Monday, December 15, 2014

Ultimately It's All About the Faculty and The Comfort Dog



Recently over on the Tax Prof blog it was revealed that FSU is the leader of the pack with respect to gaming the USWNR rankings as far as transfer students. This, on top of accepting 800 students to get 188 means that the school has to go a fair amount of trouble to appear attractive in today's market. I'll bet their faculty is as good as most others including my own so all these extraordinary efforts really mean is that the ratings matter more to that faculty than to other faculties.

I mention this because the ratings game in which most law schools are involved is really all about the faculty at the schools and their personal comfort. Higher ratings make them feel better when all they really need is a nice dog.  Sure, maybe the Deans spin the numbers but without tacit faculty approval, none of that happens. One version playing the game is paying for high LSAT scores and GPAs. That, as I understand it, is where most if not all of the scholarship money goes at some law schools.

For example, I know one student who is deciding between a free ride at FSU and a 3/4 free ride as Florida. What makes the student so desirable is the 160 plus LSAT and a GPA to match. Will she be a good lawyer, is it only with this assistance the she can go to law schools, will she "pay back" some of the super subsidy by engaging in some form of public service work. That is all utterly irrelevant.

Yes for your largely (not all that) liberal law faculties and their graduates one thing counts -- what will this do for our rating.  These are the well-meaning, I'm for the little man, do you need a hug, sharing, how did that make you feel, may I pat your comfort dog, don't buy Nike, boycott Nestles, give the tomato pickers a penny, sensitive, multiple ways of learning, Meyers-Briggs, people who are willing to take money away from those who need it and and might do something with the support and hand it over to someone who did well on a multiple choice exam that has a suspect relationship with success at anything including attending law school.

My hat is off to any faculty anywhere that musters up as many as ten people who go to the dean's office and say "Stop" subordinating anything to rankings.

Until then, law faculties, the world has your number. And unless you've got the stones to stop your own school please don't throw any stones at FSU just because they are better at it,

Wednesday, December 10, 2014

OK We are Done Here: Research-Wise I Mean



I was 99.9999% convinced that legal scholarship is anything but scholarship and, even when it is, almost no one reads it. Based on my research of legal research it's also clear that almost no one relies on any thing found in law review articles other than to skim off some facts.

But now I am confronted with a study on the citation rate of men and women. I mean, as I understand the question, which gender gets cited more relatively speaking.

I could not understand all of the article but if women are cited more often then men (relatively speaking) there are some very important policy implications that follow. I will list only the top ten.

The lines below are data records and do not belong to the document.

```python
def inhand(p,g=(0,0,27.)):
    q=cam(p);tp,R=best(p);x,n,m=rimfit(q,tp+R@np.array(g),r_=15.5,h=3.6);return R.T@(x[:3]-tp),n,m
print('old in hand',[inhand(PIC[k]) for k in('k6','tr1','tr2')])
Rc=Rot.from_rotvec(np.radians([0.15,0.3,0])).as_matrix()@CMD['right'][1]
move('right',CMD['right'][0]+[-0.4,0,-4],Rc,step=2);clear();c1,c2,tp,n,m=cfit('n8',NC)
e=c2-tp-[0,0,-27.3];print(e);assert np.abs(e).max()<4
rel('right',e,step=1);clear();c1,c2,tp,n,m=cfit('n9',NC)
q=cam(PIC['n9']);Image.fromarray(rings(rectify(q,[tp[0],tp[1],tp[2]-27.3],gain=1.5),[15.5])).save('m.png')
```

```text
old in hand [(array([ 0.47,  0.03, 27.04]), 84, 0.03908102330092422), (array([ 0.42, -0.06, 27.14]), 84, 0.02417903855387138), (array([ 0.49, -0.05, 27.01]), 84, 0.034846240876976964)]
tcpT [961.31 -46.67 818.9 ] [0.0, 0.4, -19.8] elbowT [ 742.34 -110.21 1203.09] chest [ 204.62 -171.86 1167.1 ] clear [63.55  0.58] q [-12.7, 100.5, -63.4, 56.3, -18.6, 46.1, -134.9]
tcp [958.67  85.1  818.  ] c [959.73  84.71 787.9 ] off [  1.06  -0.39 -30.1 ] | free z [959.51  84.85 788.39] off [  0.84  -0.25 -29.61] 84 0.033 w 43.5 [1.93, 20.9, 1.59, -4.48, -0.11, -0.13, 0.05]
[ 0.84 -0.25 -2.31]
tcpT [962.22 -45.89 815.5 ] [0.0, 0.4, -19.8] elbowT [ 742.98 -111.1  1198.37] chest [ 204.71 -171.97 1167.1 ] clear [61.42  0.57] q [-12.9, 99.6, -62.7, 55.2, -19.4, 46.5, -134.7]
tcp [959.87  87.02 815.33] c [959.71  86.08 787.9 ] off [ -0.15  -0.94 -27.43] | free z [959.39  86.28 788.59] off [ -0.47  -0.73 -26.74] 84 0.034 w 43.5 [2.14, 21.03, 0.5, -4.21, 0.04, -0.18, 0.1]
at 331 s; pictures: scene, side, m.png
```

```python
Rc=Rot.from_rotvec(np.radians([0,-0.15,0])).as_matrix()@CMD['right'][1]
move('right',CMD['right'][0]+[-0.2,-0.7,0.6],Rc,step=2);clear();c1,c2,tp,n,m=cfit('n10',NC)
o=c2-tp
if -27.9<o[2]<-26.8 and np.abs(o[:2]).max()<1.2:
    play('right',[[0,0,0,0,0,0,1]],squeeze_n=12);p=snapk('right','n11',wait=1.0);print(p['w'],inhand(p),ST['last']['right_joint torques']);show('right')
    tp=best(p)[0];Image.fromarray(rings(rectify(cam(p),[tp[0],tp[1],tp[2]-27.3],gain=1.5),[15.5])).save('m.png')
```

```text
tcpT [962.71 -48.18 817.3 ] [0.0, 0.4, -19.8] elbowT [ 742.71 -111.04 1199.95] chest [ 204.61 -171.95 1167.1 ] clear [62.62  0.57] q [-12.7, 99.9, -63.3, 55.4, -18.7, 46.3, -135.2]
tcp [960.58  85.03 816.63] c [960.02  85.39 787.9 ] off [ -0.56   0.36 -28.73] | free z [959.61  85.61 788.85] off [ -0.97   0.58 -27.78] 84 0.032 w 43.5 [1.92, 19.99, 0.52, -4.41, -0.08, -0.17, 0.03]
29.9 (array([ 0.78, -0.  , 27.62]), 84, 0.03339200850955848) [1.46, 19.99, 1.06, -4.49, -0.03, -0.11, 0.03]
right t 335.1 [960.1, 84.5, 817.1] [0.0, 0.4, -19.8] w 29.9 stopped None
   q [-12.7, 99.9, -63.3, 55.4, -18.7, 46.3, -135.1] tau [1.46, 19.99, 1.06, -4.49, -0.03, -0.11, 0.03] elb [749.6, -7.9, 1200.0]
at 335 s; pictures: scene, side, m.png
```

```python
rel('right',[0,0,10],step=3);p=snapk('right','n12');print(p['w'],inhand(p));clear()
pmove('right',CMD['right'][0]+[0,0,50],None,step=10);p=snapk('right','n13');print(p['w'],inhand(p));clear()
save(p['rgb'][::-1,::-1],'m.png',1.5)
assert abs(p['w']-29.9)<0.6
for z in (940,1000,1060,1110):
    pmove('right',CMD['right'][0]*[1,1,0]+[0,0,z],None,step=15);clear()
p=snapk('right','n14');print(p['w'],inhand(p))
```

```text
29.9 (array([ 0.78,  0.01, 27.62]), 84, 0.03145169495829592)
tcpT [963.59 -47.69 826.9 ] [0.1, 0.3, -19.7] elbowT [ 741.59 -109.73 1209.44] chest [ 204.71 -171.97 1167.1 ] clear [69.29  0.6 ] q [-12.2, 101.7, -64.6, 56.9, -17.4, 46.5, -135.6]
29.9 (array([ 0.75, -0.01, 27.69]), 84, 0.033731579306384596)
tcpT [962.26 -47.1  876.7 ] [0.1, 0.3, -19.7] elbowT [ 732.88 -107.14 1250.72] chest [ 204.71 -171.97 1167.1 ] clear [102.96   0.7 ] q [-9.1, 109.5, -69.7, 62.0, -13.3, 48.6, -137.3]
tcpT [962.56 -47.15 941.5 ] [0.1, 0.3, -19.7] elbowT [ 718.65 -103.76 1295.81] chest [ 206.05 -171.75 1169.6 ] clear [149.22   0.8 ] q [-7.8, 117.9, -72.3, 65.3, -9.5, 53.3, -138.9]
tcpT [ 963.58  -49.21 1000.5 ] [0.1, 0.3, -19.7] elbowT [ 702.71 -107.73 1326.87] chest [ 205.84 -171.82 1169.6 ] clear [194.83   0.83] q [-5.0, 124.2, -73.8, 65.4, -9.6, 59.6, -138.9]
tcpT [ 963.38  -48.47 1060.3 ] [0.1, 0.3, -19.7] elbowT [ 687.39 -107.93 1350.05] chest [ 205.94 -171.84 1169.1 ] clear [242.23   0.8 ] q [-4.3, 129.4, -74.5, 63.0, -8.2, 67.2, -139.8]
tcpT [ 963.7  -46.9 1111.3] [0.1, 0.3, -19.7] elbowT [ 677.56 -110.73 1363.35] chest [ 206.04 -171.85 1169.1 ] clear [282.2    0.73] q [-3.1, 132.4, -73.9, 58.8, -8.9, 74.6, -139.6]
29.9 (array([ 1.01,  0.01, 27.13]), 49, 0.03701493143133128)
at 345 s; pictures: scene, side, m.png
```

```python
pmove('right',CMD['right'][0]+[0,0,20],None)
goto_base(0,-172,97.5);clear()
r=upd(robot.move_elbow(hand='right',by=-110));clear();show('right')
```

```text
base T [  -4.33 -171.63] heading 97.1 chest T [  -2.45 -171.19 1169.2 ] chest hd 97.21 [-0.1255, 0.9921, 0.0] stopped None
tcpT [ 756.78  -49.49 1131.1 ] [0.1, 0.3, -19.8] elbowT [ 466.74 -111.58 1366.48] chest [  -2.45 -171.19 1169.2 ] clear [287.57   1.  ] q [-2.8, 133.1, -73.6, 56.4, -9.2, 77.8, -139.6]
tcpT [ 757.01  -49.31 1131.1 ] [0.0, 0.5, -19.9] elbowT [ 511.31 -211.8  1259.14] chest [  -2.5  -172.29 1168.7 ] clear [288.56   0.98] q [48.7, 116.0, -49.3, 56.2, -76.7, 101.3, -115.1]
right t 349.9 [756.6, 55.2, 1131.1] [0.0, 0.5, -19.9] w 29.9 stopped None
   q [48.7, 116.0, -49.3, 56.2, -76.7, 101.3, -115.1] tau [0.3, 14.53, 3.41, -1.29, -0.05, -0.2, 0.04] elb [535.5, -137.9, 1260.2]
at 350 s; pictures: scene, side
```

1. Women write better articles. I am not sure what "better" means but what difference does it make?

2. Women write articles that are more likely to appeal to all genders than men do.

3. Women cite each other more than men do.

4. We should hire only women because they are cited more and this would impress someone somewhere because goodness knows citation is what it is all about.

5. Each man's citation should count 1.000009 and each woman's citation should count as 1 in order to off set the gender bias in citation.

6. Anyone citing someone based on the gender of the author is making an important political statement and, as a minor aside,  admitting he or she is an idiot.

7. If I could get more in touch with my feminine side I could get more citations.

8. Men need to get wise and coauthor more articles with women.

9. Further research is needed to determine if citations are also biased by weight, height, time in the 100 meter dash, color of hair, type of car driven, what you had for dinner, or where one teaches or went to school. (Opps, we already know the answers to the last two.)

10. Finally,  the last possible topic for anyone in law teaching to write about has been written about and so we are finally done. Close the door, turn out the lights.